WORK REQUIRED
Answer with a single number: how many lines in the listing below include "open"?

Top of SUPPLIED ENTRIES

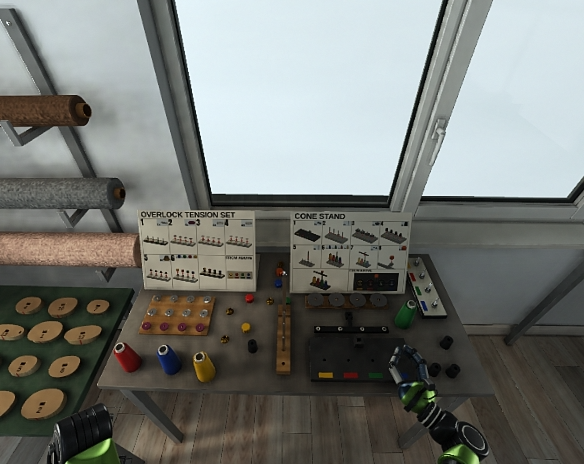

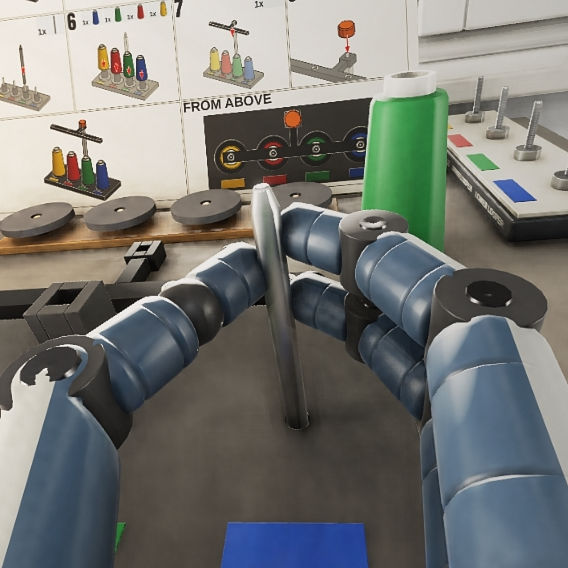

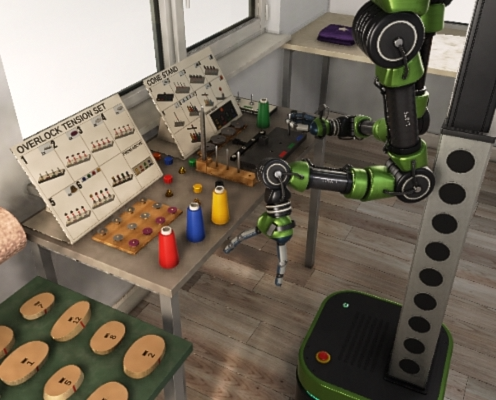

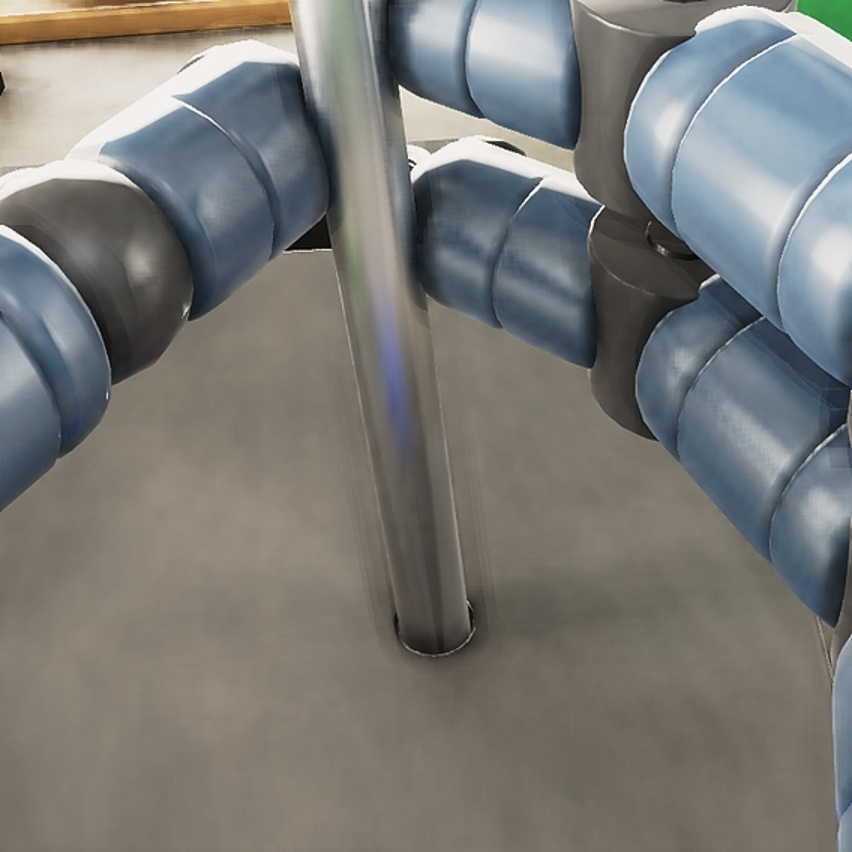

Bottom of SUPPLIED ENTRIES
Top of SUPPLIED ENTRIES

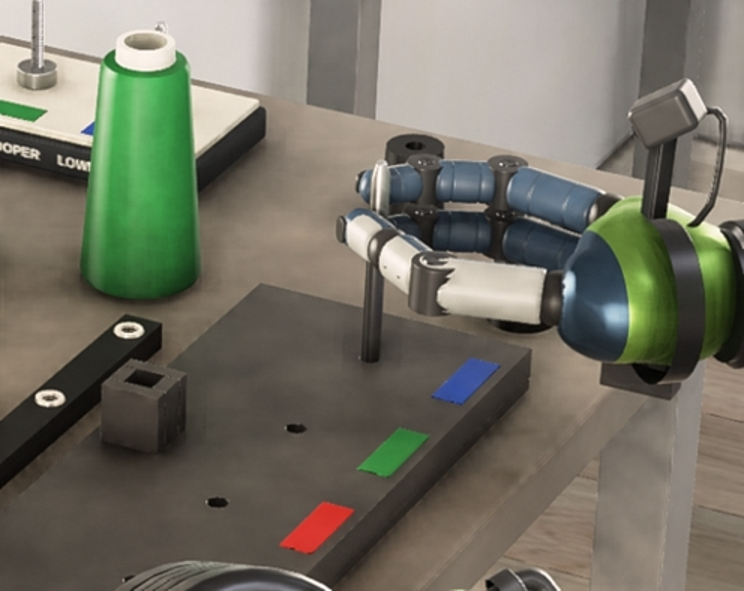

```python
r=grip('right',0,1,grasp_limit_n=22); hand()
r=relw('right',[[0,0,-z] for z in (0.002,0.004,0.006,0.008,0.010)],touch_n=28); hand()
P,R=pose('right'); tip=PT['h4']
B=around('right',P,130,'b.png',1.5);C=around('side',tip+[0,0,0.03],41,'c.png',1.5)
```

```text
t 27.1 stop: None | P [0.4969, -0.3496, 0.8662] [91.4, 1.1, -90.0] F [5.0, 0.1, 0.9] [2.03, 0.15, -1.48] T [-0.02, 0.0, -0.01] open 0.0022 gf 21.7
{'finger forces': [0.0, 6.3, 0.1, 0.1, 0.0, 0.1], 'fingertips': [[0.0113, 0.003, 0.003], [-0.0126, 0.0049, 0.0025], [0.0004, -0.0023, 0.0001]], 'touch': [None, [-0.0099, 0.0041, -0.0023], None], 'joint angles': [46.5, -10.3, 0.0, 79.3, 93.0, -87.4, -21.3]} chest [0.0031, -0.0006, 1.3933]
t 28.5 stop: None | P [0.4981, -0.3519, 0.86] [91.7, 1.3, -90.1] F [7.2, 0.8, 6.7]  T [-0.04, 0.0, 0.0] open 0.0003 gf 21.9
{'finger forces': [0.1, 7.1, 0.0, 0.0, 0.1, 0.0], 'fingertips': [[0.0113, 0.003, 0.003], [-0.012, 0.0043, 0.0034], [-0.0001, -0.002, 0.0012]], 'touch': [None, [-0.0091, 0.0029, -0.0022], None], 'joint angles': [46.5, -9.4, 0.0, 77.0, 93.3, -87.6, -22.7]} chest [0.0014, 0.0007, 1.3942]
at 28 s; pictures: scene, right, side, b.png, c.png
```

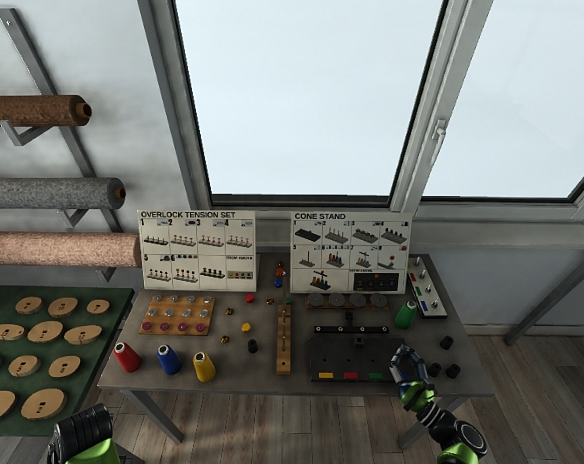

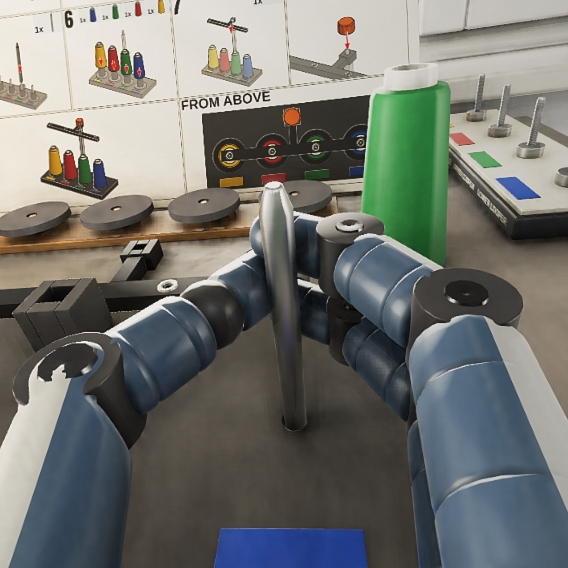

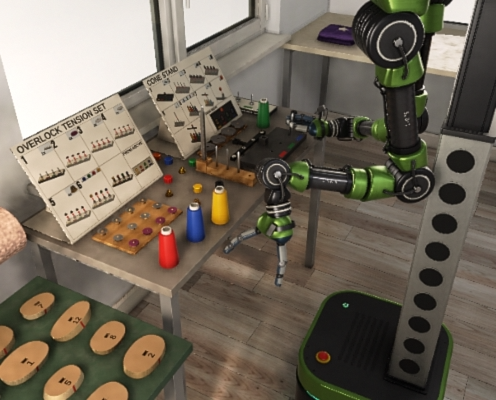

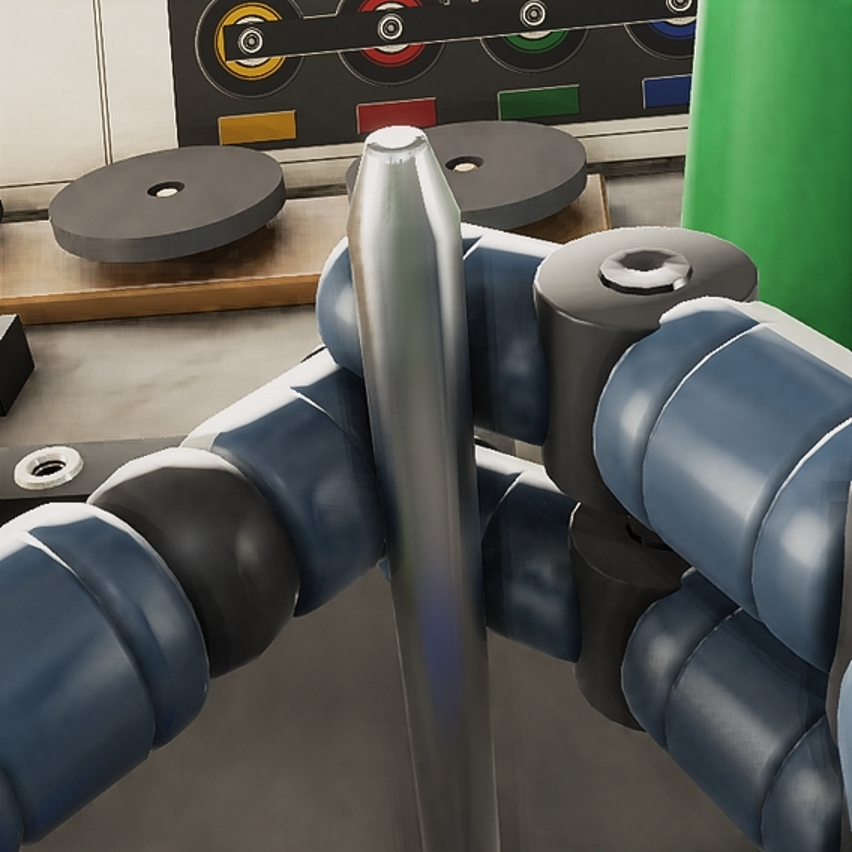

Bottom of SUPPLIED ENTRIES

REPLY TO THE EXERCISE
2